4-Engel groups; supplementary materials
Via this web page you have access to supplementary materials for the paper 4-Engel groups are locally nilpotent written by George Havas and M.R. Vaughan-Lee (International Journal of Algebra and Computation 15 (2005) 649-682) and for which a pdf file is available: locally nilpotent preprint. Details of input and output files for various machine computations in this paper together with a copy of the Knuth-Bendix program RKBP (kindly provided by its author, Charles Sims) are available. A preprint of a related paper Computing with 4-Engel groups (in Groups St Andrews 2005, London Mathematical Society Lecture Note Series 340, Cambridge University Press (2007), 457-474) is also available: computing preprint. This paper elaborates on explicit computer calculations which provided some of the motivation behind the proof of local nilpotence.
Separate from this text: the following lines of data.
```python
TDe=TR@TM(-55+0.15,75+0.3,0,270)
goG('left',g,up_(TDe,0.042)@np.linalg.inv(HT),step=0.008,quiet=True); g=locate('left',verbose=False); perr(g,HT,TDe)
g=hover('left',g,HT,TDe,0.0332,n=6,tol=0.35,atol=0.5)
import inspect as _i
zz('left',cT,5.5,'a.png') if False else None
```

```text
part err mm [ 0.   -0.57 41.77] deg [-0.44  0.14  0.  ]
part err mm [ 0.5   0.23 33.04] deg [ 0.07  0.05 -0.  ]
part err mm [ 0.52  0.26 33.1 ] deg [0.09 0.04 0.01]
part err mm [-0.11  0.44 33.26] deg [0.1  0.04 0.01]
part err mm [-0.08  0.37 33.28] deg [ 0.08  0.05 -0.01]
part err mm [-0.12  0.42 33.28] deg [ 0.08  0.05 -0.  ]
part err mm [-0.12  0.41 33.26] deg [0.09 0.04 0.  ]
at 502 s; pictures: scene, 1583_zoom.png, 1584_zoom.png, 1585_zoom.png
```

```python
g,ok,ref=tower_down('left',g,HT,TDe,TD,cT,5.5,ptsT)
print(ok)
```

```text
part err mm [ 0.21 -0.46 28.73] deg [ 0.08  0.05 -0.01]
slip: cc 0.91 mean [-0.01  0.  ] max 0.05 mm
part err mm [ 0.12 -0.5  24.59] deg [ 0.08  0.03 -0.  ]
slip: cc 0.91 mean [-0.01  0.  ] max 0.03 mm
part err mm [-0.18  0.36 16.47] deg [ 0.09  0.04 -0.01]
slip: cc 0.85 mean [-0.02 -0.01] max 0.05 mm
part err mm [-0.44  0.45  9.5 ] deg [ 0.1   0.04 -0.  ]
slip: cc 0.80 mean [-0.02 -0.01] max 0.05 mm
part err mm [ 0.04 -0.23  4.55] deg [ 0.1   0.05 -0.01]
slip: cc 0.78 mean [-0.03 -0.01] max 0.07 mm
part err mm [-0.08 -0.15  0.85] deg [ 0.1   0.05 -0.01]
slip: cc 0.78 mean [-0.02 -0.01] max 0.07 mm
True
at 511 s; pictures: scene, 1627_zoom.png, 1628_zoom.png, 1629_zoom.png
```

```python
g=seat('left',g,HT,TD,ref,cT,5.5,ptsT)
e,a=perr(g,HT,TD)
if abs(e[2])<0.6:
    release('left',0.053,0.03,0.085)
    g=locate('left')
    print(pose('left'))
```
In particular we give details on the hardest coset enumerations now required to show in a direct proof that 4-Engel p-groups are locally finite for 5 <= p <= 31. We provide a theoretical result which enables us to do requisite coset enumerations much better and we also give a new, tight bound on the class of 4-Engel 5-groups.

The crucial Knuth-Bendix computation: proving T is nilpotent.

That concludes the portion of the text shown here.